実はこの曲、以前に別のエントリーで紹介したことあるんですが、好きなもんは何度でもとことん載せたいんですよね。手作り感漂う、バレリーナを描いたイラストのジャケットに包まれた7インチシングルを、磨り減るくらいまで聴いたものです。
それと同時期に、Paul Haigのバージョンも聴きました。彼はJosef Kというスコットランドのバンドのヴォーカルを勤めていました。Josef Kには後にOrange Juiceに加入するベースのMalcom Rossがいた、中々需要なグループだったと思うのですが、彼がソロに転向後、ベルギーのクレプスキュールからリリースしたシングルが「Running Away」だったのです。
The Raincoatsとはまた一味違ってオシャレ感が漂っているような?PVもあったんですね。今回初めて見ました。
一方のSimon Dupree & The Big Soundは、このシリーズ第3回(ディスク1-3)の時も気になってたんですが、YouTubeで動画が見つかりませんでした。今回の曲もなかったんですが、さわりの部分だけ入ってるものを発見。

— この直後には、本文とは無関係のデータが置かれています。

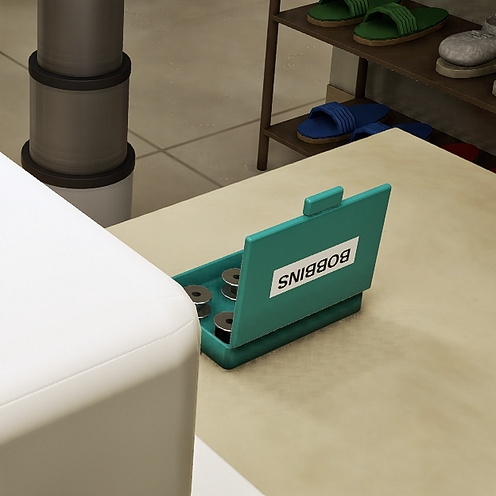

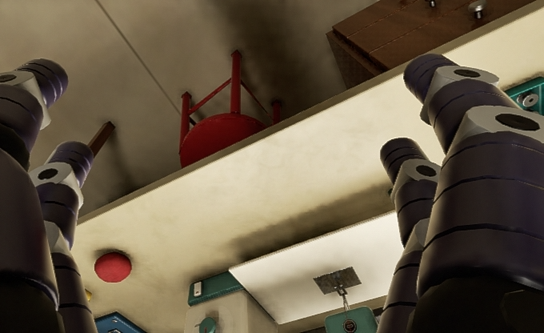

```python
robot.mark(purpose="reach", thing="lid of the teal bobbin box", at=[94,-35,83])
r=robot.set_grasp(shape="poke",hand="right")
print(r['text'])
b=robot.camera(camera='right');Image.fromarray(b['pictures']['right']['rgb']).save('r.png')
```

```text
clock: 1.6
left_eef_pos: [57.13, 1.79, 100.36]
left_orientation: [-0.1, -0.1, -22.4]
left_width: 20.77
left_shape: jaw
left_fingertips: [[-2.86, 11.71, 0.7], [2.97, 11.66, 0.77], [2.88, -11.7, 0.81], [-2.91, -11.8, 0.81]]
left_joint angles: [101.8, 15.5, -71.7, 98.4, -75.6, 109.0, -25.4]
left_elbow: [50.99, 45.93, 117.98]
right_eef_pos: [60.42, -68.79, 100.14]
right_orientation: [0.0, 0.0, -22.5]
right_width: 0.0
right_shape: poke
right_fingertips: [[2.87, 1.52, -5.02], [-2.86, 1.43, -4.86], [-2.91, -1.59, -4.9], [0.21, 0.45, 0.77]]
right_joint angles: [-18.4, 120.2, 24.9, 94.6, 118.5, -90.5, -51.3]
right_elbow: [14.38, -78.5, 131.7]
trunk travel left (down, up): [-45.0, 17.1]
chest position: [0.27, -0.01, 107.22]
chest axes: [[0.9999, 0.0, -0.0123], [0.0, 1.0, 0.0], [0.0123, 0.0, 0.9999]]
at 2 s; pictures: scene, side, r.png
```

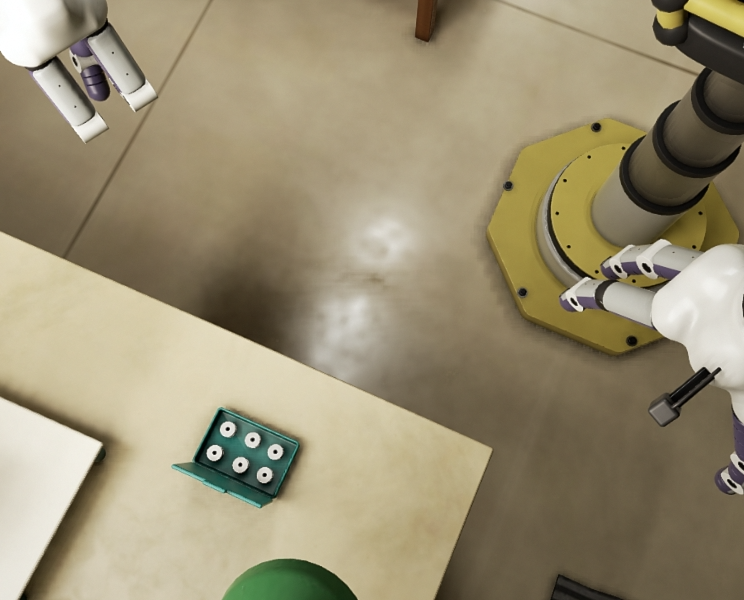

30秒ほどで切れてて、しかも2曲目のタイトルも分からないんですけど、どうしても書いておきたかったのは、このグループの中心メンバーだったデレク、レイ、フィルのシャルマン三兄弟が後に結成したGentle Giantに最近興味が湧いてきたからです。
もう幾度となく書いてますが、私にとってプログレは苦手分野でした。しかし、このビートクラブはプログレを見直す良い機会になってきています。Simon Dupreeを最初に聴いたときに、こんなポップな曲やってるのに、どうプログレに繋がっていくのか、興味津々だったのです。んで、フレさんのブログでオススメだったFree Handなぞ聴いてみましたよ。

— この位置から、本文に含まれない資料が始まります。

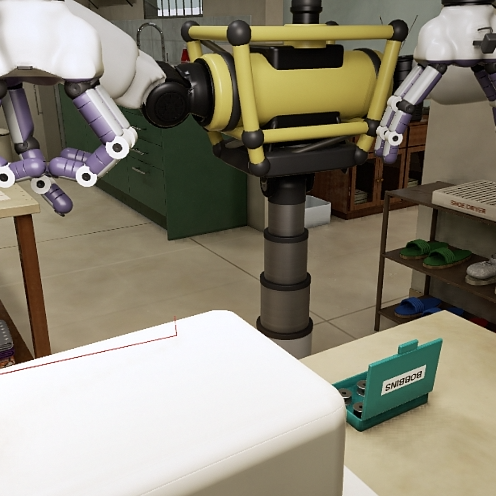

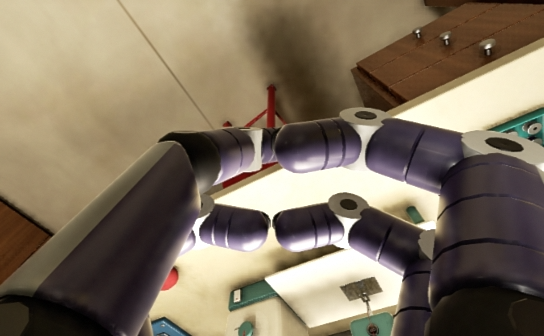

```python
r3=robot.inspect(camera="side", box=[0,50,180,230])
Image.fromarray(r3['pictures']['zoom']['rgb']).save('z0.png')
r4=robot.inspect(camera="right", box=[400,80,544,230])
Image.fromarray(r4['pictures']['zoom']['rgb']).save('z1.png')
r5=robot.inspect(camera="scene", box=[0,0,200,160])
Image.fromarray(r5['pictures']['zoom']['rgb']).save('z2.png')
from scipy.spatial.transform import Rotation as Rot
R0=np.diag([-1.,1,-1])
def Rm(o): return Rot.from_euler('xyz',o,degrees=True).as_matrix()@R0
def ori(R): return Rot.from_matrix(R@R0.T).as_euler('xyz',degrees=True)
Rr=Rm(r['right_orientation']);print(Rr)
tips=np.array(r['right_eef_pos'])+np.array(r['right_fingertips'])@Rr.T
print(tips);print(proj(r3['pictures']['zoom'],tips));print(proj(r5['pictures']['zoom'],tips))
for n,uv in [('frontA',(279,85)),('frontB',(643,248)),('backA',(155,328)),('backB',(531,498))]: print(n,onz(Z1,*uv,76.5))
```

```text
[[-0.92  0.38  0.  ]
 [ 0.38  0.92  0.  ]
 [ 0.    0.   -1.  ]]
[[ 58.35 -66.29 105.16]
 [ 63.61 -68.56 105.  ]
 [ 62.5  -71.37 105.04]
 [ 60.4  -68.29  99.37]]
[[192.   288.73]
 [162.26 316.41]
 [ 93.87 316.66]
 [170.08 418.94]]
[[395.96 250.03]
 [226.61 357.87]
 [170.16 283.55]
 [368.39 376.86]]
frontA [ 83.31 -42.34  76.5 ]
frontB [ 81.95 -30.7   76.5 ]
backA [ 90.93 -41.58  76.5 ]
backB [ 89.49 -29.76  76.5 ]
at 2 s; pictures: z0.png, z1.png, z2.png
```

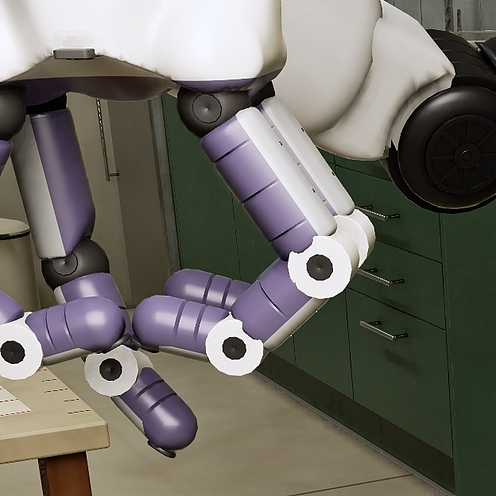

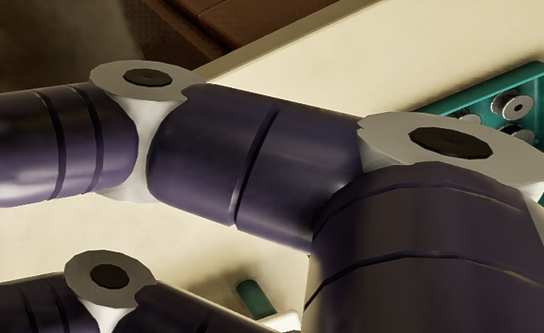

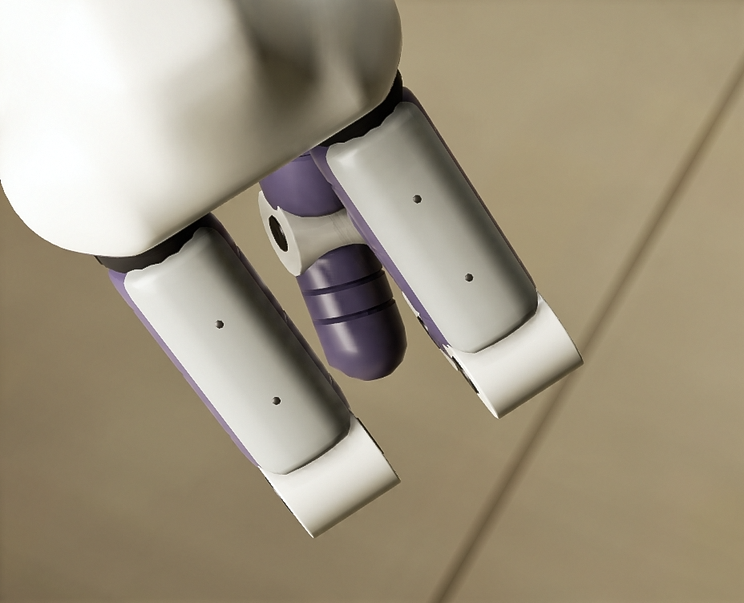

プログレッシヴロックってどんな音をイメージする?そんな質問に答える場合結構困る。プログレ名盤の音ってもなかなか言い表せないし、そういうアルバムはやはり個性際立っているし、それひとつずつがジャンルになるんじゃないかっつうくらいのもんだからさ。でも、音のイメージはあるよね。人それぞれでフロイドの「おせっかい」かもしれないしクリムゾンの「クリムゾン・キングの宮殿」かもしれないし、イエスかもしれない。うん。でもね、自分が一番いわゆるプログレバンドのプログレらしい音っていうのを出しているのはジェントル・ジャイアントだと思うワケで…。

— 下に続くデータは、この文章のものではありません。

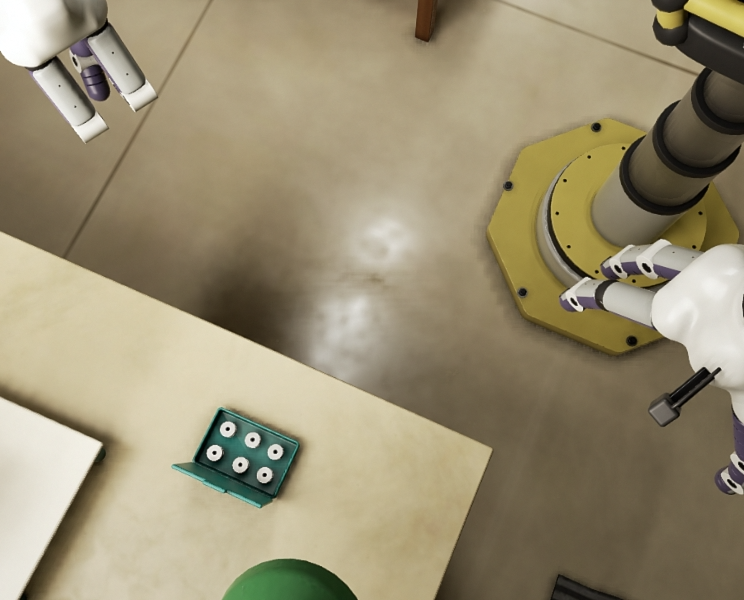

Gentle Giant - Free Hand 「ロック好きの行き着く先は・・・」より
オープニングの「Just The Same」からして、何やら初期のXTCみたいじゃーないですかー?何々、プログレ界では異色の存在であったと?なるほどなー。と驚いてしまったんですよね。で、Broken Hearted Piratesはさらに取っ付きやすいポップで楽しい曲です。途中、スコティッシュダンスも加わって、若干芝居がかった演出もあり、多様な音楽性を感じさせます。元々はブルーズ志向のバンドだったそうですが、一番のヒット曲「Kite 」はメロトロンを多様したサイケデリックな楽曲です。日本のグループサウンズ、アウトキャストが「空に書いたラブレター」としてカバーしていたとか。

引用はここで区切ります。